I mean, while the atrocities and abuses committed by the military towards them (while the government turns a blind eye) are appalling, the apathy and indifference expressed by their fellow Filipinos is equally unsettling.
Much of this indifference does stem from a culture of exclusivity, which is, as mentioned by you, rooted in history (or rather, the lack of a history?). Our national identity tends to revolve around the unity of the Filipino people through religion, since this was the most convenient way of unifying us as a people during the era of colonial revolt (ironically, this “unifying factor” was something passed on to us by our colonizers). Anyone else outside this sphere of “civilized” religion and “advancement” was relegated to being savage, uncivilized, and simply unimportant. As said by you, their customs and traditions were considered as, and sadly, continue to be treated as simply trivial novelties that showcase the eccentricity of Filipino culture.
In today’s context, it’s easy to dismiss the plight of the Lumads as something that doesn’t really concern us, but we forget that while they may be a minority group, they are still Filipinos first, and just like us, have rights and privileges to live freely and unoppressed. Maybe it is time for our education system and our culture of indifference to change.

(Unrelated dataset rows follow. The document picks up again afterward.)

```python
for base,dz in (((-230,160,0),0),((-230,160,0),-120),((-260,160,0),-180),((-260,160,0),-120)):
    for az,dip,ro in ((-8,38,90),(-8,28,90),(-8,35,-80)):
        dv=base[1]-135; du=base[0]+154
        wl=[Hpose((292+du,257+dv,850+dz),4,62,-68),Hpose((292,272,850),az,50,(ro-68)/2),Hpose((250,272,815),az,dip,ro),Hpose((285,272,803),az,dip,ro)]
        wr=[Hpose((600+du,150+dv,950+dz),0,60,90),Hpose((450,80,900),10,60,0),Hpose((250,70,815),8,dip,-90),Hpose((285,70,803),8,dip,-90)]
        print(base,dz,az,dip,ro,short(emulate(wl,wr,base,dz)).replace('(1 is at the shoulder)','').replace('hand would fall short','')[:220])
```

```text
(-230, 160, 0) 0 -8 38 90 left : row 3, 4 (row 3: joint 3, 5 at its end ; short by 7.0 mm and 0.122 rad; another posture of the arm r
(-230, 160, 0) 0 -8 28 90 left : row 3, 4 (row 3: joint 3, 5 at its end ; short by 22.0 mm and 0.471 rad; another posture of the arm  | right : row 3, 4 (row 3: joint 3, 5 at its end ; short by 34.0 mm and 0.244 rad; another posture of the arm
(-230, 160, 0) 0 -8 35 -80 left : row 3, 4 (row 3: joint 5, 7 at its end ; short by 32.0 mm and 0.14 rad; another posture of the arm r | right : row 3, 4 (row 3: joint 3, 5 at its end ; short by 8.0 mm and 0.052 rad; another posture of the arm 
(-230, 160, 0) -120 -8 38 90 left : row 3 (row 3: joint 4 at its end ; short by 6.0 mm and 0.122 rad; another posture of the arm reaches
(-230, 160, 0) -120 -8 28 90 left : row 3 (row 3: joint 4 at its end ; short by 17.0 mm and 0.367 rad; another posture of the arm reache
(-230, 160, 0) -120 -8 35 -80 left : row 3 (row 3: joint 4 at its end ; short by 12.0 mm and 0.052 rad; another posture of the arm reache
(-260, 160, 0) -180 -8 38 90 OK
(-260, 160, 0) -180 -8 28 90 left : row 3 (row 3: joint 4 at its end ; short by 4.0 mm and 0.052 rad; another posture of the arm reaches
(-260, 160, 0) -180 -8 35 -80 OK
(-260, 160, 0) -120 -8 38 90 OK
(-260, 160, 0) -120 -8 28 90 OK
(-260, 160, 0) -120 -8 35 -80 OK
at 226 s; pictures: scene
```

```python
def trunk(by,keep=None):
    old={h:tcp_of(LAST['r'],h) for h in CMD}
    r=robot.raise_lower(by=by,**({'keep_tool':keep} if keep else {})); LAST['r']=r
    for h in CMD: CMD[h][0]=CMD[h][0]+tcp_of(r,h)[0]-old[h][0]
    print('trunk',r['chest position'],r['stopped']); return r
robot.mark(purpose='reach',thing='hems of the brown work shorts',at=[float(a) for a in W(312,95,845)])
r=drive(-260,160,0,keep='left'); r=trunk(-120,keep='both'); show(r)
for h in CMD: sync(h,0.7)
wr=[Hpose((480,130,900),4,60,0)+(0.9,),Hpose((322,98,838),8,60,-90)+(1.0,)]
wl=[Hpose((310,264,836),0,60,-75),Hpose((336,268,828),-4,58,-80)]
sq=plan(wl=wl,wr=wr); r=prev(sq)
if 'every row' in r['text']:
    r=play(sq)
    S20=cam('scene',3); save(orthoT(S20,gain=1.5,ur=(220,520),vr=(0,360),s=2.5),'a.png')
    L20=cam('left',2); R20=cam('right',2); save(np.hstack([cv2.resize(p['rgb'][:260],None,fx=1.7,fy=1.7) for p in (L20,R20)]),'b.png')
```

Great writing, as always :D.
“Our national identity tends to revolve around the unity of the Filipino people through religion… [a]nyone else outside this sphere of “civilized” religion and “advancement” was relegated to being savage, uncivilized, and simply unimportant.” — interesting analysis! And I agree. I suppose much of the lines of division we have today is colored by religious supremacy, i.e. we still treat Muslims differently, regardless of their socioeconomic status. We learn indifference very early on; it’ll take a lot to change it. But we can try.
Thank you for reading, and for your comment!